Brossmer described the widening gap as “disconcerting,” however indicated that the district was already looking at opportunities to intervene.

“We know it’s not any one thing,” said Brossmer. “A lot of our kids are dealing with social / emotional issues; they’re isolated. Some are struggling because they don’t have the support. The reason I bring this up is there’s not one answer that’s going to fit all kids.”

Students also may be struggling with their own accountability with regards to their schoolwork and Zoom, and are not taking advantage of office hours.

“[Students] have been trained their whole career in Downey Unified by every teacher [to stay on task],” said Brossmer. “Now that they’re home, the teacher gives the assignment, they log off. Now they have their Playstation, their music. We’re really seeing it’s hard for our kids; we just haven’t trained them to be this self-starting, self-motivated students.”

“That’s what we’re seeing in kind of a nutshell, is they don’t have that accountability once they log off of Zoom. So, we’re really working on how we keep kids on Zoom. You’re going to see all of our secretaries really working with schedules now that once they do the minimum thirty [minutes], that - especially kids that are struggling – they stay on.”

Still, Brossmer said that Downey could be facing “One of the largest summer schools in the history of Downey Unified.”

“We’re hoping that some of the interventions we put in place will address second semester, but we still now have a hole from first semester,” said Brossmer. “We can try to fix some of that, but we now are anticipating a huge summer school…”

Students will also not likely be able to fall back on an adapted credit / no credit system.
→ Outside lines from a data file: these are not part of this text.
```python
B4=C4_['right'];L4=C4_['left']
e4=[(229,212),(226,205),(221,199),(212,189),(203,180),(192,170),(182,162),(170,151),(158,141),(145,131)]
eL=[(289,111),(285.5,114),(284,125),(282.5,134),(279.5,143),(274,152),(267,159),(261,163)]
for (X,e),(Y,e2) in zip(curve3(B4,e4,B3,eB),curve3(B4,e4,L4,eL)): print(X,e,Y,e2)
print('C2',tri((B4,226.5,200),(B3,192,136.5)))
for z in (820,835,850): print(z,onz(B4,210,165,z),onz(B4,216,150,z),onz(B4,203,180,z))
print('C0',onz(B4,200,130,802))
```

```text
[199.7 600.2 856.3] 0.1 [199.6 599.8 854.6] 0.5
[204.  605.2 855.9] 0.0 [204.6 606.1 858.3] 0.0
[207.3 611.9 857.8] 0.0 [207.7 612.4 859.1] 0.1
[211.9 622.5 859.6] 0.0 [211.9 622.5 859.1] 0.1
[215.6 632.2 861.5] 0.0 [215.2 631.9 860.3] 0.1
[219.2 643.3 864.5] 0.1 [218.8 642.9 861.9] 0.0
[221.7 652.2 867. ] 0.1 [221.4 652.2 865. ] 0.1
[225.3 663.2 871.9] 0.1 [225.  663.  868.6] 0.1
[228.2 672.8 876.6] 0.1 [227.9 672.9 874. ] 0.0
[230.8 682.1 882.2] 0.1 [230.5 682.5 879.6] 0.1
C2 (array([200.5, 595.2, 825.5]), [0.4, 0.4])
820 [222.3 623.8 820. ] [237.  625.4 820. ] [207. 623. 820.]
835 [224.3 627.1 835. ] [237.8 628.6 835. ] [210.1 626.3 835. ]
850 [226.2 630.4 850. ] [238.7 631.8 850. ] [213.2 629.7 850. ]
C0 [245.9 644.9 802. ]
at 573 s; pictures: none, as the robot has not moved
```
“At this point, we’re not recommending that,” said Brossmer. “Last year, the colleges let out and said, ‘Hey, no harm no foul to your kids if you do credit / no credit. They have not done that this year.”

“We’re hesitant to make a credit / no credit call that potentially could hurt our students.”

The board will discuss the option to reduce the number of required units for graduation for the class of 2021 at its next meeting.